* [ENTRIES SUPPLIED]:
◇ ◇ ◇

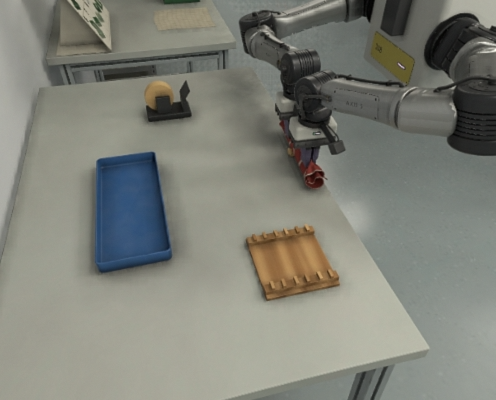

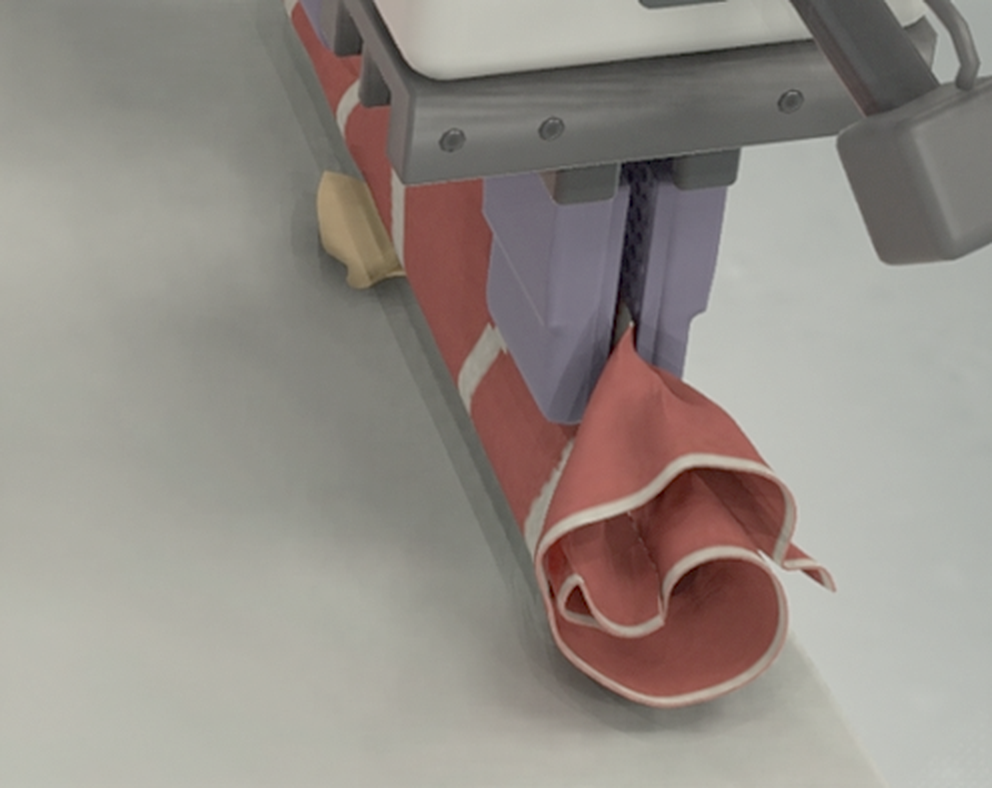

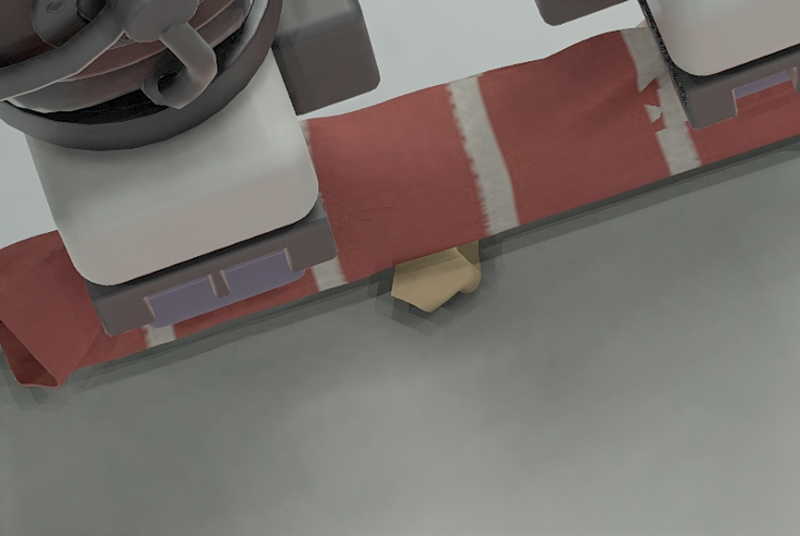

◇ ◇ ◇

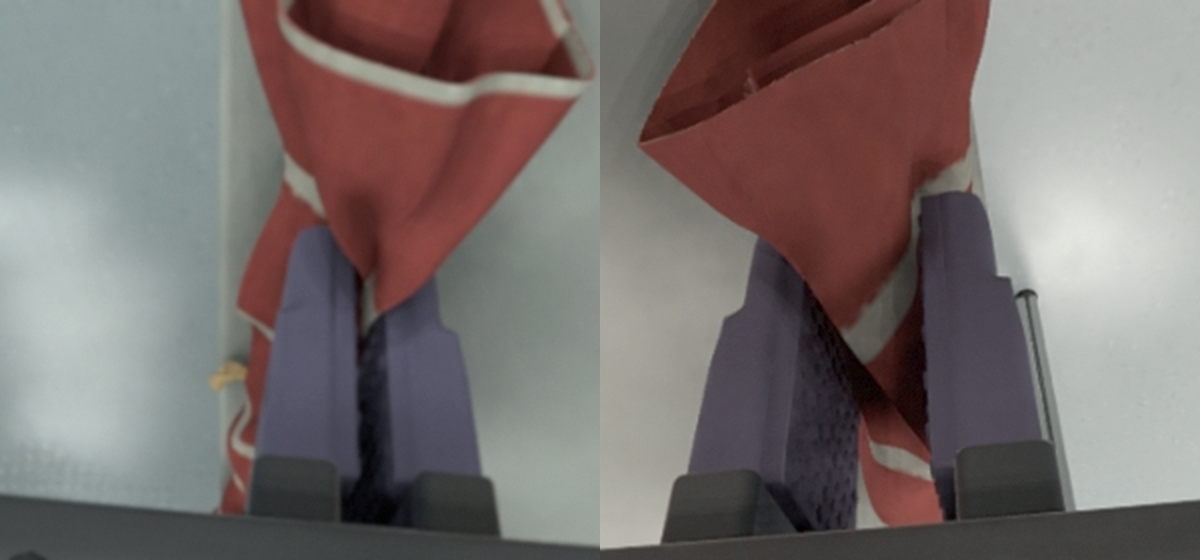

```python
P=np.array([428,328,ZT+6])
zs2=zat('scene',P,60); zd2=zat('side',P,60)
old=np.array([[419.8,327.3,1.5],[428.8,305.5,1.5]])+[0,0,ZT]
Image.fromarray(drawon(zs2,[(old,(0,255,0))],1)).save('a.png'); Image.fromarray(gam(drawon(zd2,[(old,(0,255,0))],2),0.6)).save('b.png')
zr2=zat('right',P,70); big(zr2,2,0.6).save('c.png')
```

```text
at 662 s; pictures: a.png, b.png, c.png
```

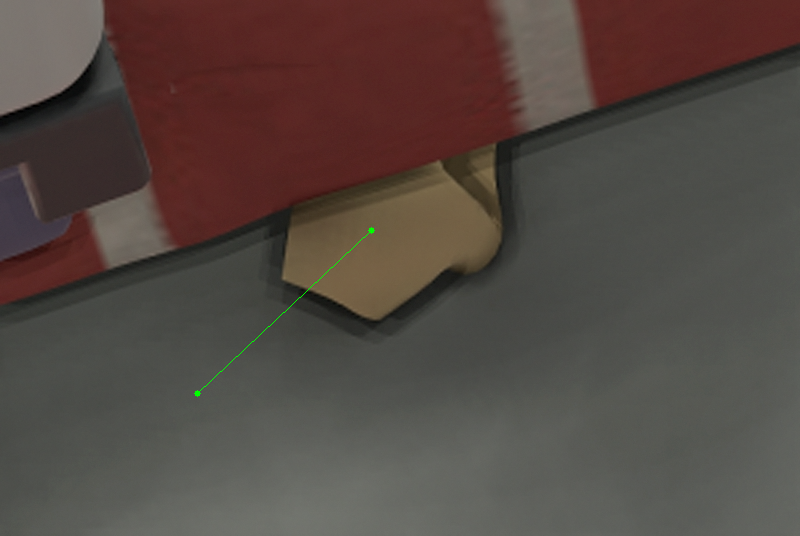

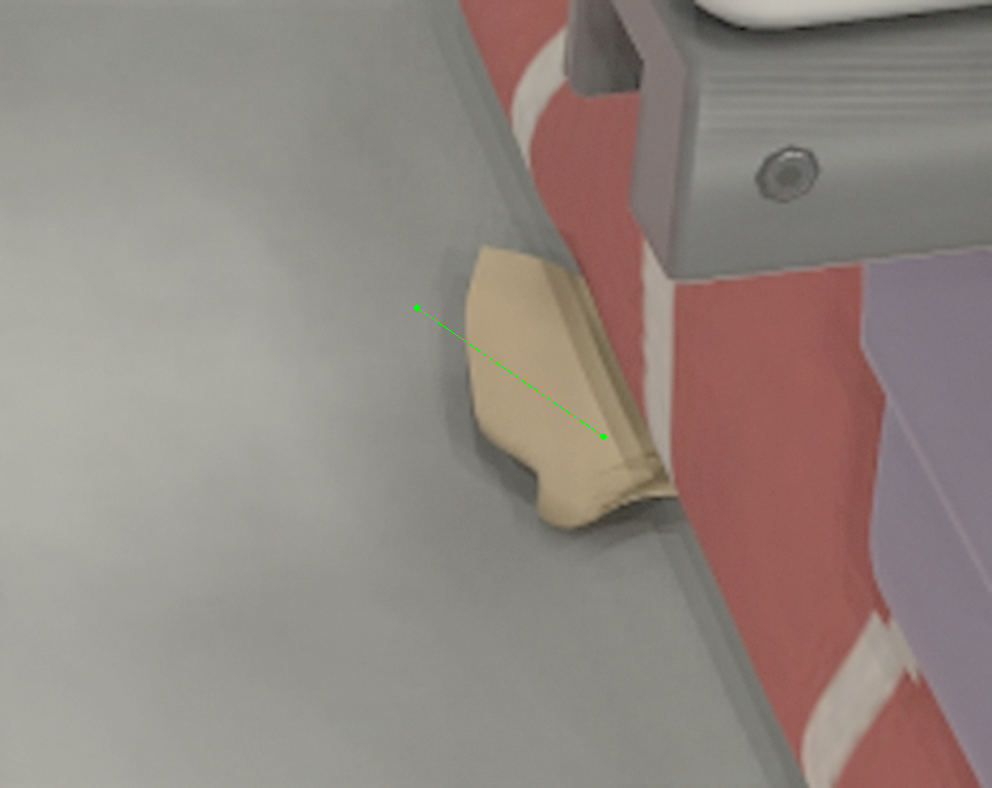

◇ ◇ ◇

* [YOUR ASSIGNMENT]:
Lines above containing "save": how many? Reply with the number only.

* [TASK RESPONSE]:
2